15th President of Baylor University
- Incumbent
- Assumed office June 1, 2017
- Preceded by: Ken Starr

Dean of the George Washington University School of Business
- In office August 1, 2014 – May 31, 2017
- Preceded by: Doug Guthrie
- Succeeded by: Vivek Choudhury (interim)

Personal details
- Born: Linda Ann Parrack Perkins, Oklahoma, U.S.
- Spouse: Brad Livingstone
- Children: 1
- Education: Oklahoma State University (BA, MBA, PhD)
- Profession: Businesswoman, professor, university administrator
- Website: Office of the President

Academic background
- Thesis: Person-environment Fit on the Dimension of Creativity: Relationships with Strain, Job Satisfaction and Performance (1992)
- Doctoral advisor: Debra Nelson

Academic work
- Discipline: Management
- Institutions: Baylor University; Pepperdine University; Graziadio School of Business and Management; George Washington University School of Business;

= Linda Livingstone =

15th president of Baylor University

Linda Ann Parrack Livingstone is an American academic administrator who has served as president of Baylor University since June 1, 2017.

==Early life==
Linda Parrack was born to basketball coach Doyle Parrack and his wife Charlotte. She grew up in Perkins, Oklahoma, and attended Oklahoma State University, where she also played basketball. Livingstone earned her bachelor's degree in economics and management and graduated Omicron Delta Kappa in 1982, where she later returned to school for a master's in business administration (MBA). She received a doctorate in 1992.

==Career==
After receiving her MBA, Livingstone went to work for four years in Woodward, Oklahoma as Director of Kids, Inc. Then she worked for a year in Enid doing financial work for Enid Memorial Hospital. She returned to OSU to earn her PhD.

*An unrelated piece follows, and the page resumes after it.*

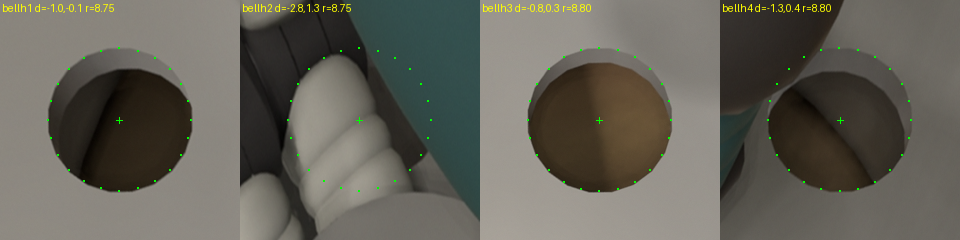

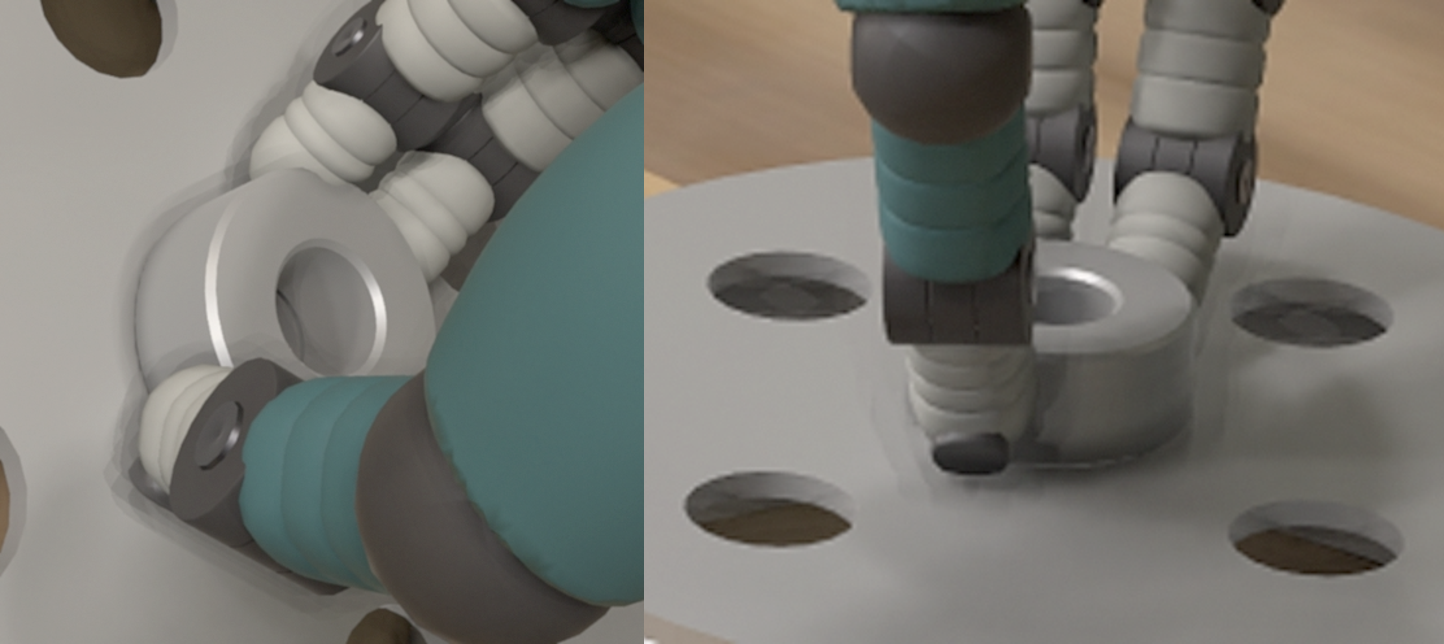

Livingstone taught at Baylor University from 1991 to 1998, when she was named associate dean of Baylor's Hankamer School of Business. Livingstone left Baylor for Pepperdine University in 2002, where she was dean of the Graziadio School of Business and Management until 2014. She joined the faculty and administration of the George Washington University School of Business in 2014, serving concurrently as dean and professor until 2017. Livingstone took office as president of Baylor University on June 1, 2017. During her time at Pepperdine, Livingstone worked a $200 million expansion of the schools campuses, adding a conference center and an increase in scholarship support for students. She continued to help build the campus and enhance the school's global focus by leading the development of a plan for the business school.

==Personal==
She is married to Brad Livingstone, a high school history teacher and former basketball player at Oklahoma State, with whom she has a daughter named Shelby. Shelby was a member of the Rice University volleyball team.